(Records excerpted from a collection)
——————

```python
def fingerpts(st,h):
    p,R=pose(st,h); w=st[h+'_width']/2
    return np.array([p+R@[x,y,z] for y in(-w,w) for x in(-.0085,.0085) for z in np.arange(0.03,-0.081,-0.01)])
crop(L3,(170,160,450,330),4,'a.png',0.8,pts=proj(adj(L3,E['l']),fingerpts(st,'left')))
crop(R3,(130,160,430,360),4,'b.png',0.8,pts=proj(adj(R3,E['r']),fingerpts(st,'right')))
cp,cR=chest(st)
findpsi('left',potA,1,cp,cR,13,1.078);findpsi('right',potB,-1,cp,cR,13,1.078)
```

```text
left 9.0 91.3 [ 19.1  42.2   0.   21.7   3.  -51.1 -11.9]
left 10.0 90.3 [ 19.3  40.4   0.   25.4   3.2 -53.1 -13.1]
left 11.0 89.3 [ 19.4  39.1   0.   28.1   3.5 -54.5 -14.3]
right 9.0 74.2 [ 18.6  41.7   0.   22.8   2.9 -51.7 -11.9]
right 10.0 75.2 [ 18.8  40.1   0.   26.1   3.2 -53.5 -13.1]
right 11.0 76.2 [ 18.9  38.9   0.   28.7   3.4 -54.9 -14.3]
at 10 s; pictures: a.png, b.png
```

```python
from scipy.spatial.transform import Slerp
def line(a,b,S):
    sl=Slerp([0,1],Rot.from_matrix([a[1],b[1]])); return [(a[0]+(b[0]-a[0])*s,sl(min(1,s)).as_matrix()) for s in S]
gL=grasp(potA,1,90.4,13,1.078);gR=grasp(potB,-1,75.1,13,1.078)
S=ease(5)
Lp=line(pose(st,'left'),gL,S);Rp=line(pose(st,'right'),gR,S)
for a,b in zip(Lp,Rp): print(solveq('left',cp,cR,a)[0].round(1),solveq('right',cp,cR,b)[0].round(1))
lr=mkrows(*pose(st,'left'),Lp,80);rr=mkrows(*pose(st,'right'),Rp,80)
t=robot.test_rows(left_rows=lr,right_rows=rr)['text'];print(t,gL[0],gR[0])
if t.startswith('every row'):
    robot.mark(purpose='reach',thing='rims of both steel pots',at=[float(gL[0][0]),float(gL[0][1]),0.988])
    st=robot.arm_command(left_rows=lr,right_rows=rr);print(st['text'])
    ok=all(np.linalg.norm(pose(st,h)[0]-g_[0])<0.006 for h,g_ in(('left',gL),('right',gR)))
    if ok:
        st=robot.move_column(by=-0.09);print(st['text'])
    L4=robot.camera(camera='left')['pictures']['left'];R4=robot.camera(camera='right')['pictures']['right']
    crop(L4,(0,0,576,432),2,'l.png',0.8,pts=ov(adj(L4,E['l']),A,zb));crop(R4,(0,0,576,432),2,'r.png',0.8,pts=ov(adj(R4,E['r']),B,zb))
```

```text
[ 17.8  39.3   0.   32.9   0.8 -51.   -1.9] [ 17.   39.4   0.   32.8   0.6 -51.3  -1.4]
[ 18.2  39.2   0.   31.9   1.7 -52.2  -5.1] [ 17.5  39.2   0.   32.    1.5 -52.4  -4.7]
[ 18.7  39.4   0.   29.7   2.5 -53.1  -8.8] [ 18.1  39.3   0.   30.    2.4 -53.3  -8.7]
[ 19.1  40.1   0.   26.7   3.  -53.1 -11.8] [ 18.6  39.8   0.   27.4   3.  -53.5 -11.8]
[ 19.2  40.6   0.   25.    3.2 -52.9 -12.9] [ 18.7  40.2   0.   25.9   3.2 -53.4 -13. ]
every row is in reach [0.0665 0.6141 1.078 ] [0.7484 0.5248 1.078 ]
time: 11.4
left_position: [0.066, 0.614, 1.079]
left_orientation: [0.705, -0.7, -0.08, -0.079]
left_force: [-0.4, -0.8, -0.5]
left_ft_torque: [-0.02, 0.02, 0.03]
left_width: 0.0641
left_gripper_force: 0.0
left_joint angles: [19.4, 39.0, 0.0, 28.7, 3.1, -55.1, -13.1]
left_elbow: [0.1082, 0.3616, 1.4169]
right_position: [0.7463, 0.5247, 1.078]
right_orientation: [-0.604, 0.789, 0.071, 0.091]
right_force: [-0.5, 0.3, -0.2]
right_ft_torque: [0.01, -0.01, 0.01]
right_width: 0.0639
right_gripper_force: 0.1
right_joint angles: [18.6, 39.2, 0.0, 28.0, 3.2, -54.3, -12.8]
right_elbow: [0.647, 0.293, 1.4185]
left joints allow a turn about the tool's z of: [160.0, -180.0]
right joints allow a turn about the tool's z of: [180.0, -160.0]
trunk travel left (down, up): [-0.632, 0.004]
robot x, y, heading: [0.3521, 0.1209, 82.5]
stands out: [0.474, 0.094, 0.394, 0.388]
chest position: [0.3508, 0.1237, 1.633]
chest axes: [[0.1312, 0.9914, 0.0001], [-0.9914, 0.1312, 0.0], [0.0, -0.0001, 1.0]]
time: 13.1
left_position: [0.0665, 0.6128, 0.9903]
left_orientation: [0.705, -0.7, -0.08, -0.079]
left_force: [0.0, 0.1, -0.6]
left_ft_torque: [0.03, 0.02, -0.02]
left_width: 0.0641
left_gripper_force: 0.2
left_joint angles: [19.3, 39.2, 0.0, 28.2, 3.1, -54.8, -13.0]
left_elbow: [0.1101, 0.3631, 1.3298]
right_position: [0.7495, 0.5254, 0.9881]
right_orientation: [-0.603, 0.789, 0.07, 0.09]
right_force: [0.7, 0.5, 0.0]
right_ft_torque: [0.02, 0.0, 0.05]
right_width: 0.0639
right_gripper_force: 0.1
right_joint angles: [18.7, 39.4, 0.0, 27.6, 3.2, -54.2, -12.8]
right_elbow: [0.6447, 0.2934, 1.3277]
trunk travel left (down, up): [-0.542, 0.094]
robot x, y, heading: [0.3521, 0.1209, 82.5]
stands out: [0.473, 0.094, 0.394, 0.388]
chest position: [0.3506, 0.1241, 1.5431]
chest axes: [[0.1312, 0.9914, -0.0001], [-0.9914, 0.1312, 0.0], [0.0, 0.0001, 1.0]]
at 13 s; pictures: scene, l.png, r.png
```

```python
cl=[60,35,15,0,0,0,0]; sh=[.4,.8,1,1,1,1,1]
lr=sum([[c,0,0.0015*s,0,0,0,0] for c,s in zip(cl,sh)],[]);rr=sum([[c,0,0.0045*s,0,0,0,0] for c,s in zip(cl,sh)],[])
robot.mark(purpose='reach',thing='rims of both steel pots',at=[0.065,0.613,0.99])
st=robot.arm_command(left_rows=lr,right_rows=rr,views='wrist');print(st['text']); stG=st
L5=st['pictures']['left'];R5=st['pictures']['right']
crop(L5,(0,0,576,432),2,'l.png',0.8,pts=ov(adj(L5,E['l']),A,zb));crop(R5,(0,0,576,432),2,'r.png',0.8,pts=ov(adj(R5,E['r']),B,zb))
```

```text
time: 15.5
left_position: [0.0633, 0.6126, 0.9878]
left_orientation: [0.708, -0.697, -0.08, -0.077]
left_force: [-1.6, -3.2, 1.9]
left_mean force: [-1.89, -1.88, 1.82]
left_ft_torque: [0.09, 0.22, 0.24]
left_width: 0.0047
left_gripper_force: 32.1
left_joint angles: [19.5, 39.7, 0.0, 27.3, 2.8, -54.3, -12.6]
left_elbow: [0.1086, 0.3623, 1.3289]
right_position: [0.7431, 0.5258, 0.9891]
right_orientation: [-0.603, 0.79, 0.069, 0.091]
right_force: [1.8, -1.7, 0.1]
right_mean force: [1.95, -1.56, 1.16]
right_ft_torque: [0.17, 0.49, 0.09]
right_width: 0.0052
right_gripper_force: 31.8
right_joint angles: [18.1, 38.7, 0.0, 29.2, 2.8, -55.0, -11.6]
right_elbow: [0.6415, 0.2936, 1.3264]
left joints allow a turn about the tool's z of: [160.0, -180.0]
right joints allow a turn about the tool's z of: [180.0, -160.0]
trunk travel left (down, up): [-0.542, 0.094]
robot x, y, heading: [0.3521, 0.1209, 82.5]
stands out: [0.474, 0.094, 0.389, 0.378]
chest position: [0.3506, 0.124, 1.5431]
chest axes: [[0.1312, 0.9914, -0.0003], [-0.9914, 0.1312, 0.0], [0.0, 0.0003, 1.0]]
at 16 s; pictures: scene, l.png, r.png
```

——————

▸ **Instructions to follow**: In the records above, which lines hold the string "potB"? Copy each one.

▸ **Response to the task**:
findpsi('left',potA,1,cp,cR,13,1.078);findpsi('right',potB,-1,cp,cR,13,1.078)
gL=grasp(potA,1,90.4,13,1.078);gR=grasp(potB,-1,75.1,13,1.078)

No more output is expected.